Introduction

4. What are the Main Arguments for Evolution?

It would be exceedingly difficult to summarize all of the arguments for evolution in a concise fashion here. However, the most important point to remember is that evolution theory, like all scientific theories, was originally a solution to a problem. What's remarkable about anti-evolution propaganda is that it never acknowledges this fact, and so never takes on the burden of producing a better explanation for that original problem.

So what was this original problem that evolution theory was invented to solve? It's called the Linnaean Taxonomy, named after Carl Linnaeus (1707-1778). If you are not familiar with the term, it is the categorizations of plant and animal species into a hierarchical structure. This structure has 7 layers: Kingdom, Phylum, Class, Order, Family, Genus, and Species. Now, the remarkable thing about this system is that the early naturalists classified animals into a hierarchical "family tree" structure long before the theory of evolution was proposed. In other words, all naturalists agreed long before Darwin that the animal kingdom appeared to be a family tree.

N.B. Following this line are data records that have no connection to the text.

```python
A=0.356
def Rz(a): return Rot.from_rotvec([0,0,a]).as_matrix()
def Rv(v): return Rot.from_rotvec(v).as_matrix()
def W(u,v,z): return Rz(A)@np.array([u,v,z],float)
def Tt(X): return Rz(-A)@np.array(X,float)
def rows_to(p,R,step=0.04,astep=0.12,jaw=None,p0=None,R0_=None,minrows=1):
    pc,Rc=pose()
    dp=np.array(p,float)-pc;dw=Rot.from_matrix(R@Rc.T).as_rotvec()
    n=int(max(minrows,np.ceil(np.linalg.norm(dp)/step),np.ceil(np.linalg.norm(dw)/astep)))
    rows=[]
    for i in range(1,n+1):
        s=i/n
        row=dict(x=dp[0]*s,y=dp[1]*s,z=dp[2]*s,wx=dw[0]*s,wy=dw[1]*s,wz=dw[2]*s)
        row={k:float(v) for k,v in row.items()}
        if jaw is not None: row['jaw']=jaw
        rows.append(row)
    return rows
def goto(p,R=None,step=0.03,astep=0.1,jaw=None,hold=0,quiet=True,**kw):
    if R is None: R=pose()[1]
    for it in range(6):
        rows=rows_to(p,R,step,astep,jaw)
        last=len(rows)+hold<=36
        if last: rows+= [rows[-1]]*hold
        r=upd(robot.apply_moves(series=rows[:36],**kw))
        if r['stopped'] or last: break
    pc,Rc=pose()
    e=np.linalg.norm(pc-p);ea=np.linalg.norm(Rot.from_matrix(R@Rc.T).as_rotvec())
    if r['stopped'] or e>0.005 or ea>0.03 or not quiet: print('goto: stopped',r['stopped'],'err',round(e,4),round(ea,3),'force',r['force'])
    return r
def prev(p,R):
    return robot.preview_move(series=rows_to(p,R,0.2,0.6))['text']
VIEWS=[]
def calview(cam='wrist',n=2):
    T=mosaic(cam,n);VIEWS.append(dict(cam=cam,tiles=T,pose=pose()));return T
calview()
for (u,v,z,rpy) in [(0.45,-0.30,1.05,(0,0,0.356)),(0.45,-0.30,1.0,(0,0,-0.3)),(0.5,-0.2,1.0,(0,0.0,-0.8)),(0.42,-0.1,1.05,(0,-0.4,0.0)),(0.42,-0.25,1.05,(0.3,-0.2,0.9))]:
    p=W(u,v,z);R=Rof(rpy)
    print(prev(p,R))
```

Now the question becomes: why did they do that? The theory of evolution did not exist yet, so they obviously didn't do it to please "evolutionists", as creationists are wont to call them. What was their reasoning? Well here's where we run into an interesting coincidence in the animal kingdom: the appearance and development of animal features also looks like a family tree. In other words, you can take any given feature and trace its appearance, in various levels of complexity, along lines of animal species. Sometimes a feature will change in one direction for one branch of the tree and another direction for the other branch of the tree, and as you examine more complex organisms on any given branch, the two diverging features always (I must repeat this: ALWAYS) stay that way. They never jump back and forth; while features can jump between bacteria due to genetic material exchange (they're so small that they can literally swap pieces of DNA), we have never observed a feature exchange between complex organisms. There is no reason why an engineer would steadfastly refuse to take features from one product line and use them in another, so why would this be the case for an engineered biosystem?

This is a classic example of a problem in need of a solution. It is not enough to classify it as coincidence, not when it is so incredibly consistent. And the problem gets worse: when those early naturalists examined the geographical distribution of the animal kingdom's "family tree", they discovered yet another impossibly unlikely "coincidence": species which appeared to be very close to one another on the family tree were also geographically close to one another. And whenever someone found what appeared to be an exception to this rule, they discovered a migratory path. Centuries later, the rule is unchanged: when species show a biological connection, they also show a geographical connection.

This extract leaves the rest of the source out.